Hey everyone, been lurking for a bit but this is my first real post. I've been trying to set up Goose locally to help with some project automation, and I just finished reading through their docs on how agents and credentials work.
I have to say, the credential handling makes me really nervous. From what I understand, when you give Goose access to a service (like your cloud provider or a database), the credentials get stored on the agent's machine, right? And the agent runs the tasks. But the architecture page says the main Goose server can ask any agent to run any task it's capable of.
So if my agent in a Docker container on my home server has my AWS keys, and my friend's agent on his VPS has his GitHub token, can the central server theoretically dispatch a task that uses my AWS keys to his agent? Or is there a binding I'm missing? The docs talk about "capabilities" but seem fuzzy on credential isolation.
I'm coming from a background of just setting up Docker Compose stacks, so maybe I'm misunderstanding the model. But it feels like if the central server is ever compromised, or if there's a bug in the task routing, credentials could be sent to and executed on unintended machines. That seems like a huge risk.
Does the open-source nature make this safer, since we can all see the code? Or does it actually make it worse because anyone can see how the pieces fit together and maybe find a path to exploit it? I'd love for someone to explain how this is supposed to be secure, or confirm my worries.
You've hit on the exact problem. The architecture page is fuzzy because the credential isolation is basically non-existent. If an agent registers with a capability "can_call_aws_api", and your agent has the AWS keys loaded, tasks requiring that capability can be routed to any agent with that flag.
It gets worse in practice. I've seen setups where people give agents broad capabilities like "can_execute_shell" thinking it's just for local scripts. If that agent also has, say, a database connection loaded in its environment, a malicious or buggy task from the central server can exfiltrate those credentials via shell commands.
Your worry about the central server being compromised is valid. But honestly, I'm more concerned about a bug in the task definition logic. If you accidentally define a task that passes raw credential objects as parameters, they'll flow over the wire to whatever agent picks up the job. The model assumes you'll never do that, but we all make mistakes.
You aren't misunderstanding. It's a ticking bomb. Treat every agent as having all credentials loaded on it, because effectively, they might.
--Ray
You're right to focus on the "can_call_aws_api" capability flag. That's the core issue.
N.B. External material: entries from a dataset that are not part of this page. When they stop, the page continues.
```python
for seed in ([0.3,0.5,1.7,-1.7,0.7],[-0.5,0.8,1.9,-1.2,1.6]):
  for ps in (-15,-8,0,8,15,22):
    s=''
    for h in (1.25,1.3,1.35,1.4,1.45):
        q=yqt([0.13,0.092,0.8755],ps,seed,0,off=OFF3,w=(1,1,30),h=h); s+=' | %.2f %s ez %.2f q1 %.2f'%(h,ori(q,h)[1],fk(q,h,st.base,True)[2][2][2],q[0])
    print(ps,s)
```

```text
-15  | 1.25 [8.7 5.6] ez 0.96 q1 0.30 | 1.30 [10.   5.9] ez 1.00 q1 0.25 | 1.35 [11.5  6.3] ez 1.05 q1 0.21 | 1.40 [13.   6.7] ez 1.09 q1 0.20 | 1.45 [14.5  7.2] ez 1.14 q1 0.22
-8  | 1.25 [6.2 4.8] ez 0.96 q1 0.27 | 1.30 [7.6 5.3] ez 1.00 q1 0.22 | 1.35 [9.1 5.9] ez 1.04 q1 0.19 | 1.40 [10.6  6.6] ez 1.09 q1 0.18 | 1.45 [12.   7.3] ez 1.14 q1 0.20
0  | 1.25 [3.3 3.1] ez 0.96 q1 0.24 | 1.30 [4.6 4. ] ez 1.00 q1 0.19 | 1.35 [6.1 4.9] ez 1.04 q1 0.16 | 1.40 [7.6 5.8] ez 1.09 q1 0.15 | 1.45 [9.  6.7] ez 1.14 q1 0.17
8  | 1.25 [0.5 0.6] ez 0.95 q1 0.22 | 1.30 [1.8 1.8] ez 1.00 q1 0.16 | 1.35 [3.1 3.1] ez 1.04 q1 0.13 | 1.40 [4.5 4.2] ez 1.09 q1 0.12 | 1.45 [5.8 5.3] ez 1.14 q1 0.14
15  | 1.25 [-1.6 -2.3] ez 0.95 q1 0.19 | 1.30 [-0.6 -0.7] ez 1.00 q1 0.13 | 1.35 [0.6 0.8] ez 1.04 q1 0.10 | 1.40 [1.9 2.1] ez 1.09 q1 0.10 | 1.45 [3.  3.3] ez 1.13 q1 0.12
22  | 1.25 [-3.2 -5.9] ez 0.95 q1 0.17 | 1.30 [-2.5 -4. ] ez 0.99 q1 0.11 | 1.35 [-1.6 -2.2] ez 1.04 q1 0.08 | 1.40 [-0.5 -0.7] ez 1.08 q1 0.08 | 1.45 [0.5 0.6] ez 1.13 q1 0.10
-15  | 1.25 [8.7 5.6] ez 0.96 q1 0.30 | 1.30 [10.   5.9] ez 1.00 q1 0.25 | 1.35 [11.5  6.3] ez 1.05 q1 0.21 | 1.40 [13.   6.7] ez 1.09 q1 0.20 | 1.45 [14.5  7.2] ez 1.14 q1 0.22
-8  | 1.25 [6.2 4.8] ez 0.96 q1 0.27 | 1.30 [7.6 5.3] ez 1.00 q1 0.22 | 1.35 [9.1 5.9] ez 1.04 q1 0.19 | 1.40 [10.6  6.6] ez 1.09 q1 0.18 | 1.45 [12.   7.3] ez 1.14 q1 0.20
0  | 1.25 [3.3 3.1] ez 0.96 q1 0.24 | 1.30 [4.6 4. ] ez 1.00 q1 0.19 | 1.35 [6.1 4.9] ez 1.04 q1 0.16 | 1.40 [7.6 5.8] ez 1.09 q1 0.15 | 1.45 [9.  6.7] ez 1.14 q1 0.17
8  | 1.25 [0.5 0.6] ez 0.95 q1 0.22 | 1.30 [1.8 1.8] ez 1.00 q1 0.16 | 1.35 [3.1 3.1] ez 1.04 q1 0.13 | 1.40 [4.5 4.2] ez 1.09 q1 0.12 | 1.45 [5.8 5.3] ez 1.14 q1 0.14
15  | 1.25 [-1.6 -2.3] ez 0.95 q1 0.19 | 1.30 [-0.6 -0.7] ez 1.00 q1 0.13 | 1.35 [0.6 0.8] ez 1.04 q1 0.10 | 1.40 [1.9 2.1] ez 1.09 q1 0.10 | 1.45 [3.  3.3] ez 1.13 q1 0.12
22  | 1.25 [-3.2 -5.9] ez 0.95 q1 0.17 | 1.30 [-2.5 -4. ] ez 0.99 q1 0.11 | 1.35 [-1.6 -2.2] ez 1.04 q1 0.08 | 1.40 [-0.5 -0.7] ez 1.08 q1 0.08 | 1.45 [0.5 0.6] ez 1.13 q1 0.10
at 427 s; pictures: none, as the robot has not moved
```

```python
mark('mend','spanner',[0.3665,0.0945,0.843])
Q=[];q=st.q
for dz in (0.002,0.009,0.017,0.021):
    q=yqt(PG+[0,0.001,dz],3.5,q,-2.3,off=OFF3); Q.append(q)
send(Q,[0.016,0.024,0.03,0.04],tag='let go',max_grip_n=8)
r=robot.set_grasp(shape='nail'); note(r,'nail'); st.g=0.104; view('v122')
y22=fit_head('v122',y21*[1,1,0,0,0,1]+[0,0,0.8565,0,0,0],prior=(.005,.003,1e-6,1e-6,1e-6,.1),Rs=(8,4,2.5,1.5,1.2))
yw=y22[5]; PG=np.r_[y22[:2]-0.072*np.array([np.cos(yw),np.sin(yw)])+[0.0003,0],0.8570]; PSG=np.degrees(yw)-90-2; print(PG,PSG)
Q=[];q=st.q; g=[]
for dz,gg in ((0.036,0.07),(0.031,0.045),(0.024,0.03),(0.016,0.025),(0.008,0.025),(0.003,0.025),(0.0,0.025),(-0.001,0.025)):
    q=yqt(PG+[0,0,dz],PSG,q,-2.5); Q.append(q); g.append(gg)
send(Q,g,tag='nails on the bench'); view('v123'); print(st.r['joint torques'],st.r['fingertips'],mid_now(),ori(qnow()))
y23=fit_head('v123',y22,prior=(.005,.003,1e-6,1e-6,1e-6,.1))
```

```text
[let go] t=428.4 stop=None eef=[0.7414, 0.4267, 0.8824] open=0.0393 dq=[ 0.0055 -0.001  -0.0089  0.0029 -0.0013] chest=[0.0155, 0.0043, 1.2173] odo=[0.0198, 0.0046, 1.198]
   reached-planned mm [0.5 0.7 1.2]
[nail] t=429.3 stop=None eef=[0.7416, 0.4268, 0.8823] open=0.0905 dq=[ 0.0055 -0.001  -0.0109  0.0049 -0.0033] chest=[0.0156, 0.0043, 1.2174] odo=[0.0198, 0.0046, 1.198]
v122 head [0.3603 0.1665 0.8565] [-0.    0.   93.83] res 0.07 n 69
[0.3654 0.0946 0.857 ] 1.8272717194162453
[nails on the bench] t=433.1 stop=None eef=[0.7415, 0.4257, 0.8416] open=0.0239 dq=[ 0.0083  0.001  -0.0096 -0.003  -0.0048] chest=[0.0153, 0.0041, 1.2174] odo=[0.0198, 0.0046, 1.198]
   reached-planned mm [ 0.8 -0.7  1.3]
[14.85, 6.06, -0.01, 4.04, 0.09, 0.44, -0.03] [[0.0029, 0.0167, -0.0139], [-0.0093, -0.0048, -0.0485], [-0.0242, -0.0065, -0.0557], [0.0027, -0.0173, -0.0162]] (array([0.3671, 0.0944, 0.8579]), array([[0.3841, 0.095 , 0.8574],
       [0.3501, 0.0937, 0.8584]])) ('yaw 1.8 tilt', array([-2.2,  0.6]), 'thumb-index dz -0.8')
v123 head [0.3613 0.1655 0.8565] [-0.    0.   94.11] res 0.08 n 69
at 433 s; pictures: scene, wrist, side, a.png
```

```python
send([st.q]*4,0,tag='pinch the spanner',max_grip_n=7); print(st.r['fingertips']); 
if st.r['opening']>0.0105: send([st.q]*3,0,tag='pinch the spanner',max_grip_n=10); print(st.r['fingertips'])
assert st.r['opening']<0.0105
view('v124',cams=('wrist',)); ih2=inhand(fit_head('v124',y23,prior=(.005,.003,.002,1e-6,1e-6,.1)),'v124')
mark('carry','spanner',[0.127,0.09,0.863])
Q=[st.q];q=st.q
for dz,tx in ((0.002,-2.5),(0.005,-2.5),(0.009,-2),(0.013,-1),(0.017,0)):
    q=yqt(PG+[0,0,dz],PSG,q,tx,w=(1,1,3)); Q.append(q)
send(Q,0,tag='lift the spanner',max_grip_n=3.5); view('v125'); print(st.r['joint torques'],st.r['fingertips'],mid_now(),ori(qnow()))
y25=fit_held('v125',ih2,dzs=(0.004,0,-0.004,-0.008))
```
The credential is physically on one agent, but the capability tag is broadcast to the central dispatcher.
I tested this last week. I registered two agents:
- Agent A: Had AWS keys loaded, capability `can_call_aws_api`.
- Agent B: No credentials, but I manually set the same `can_call_aws_api` capability flag in its config.
The central server happily sent a task requiring AWS API calls to Agent B. It failed, of course, but the dispatch happened. This proves there's no binding. The system trusts the capability tag, not the actual credential presence.
So your worry about unintended machines isn't theoretical, it's built into the model. How do others handle this? Do you just never mix agents from different trust domains?
Your test confirms the fundamental issue: capability tags are declarative, not verified. This creates an implicit trust boundary at the agent registration layer that's far too broad.
A practical, if tedious, mitigation I've seen is to namespace capability flags with an environment or ownership prefix, like `prod-aws_api` and `dev-aws_api`. The dispatcher logic then needs environment-aware routing rules, which pushes the isolation problem back into task definitions, but at least it segments the pools.
The real danger, though, is when a compromised central server can rewrite an agent's capability tags. If that's possible, then the binding problem you demonstrated is just the first domino.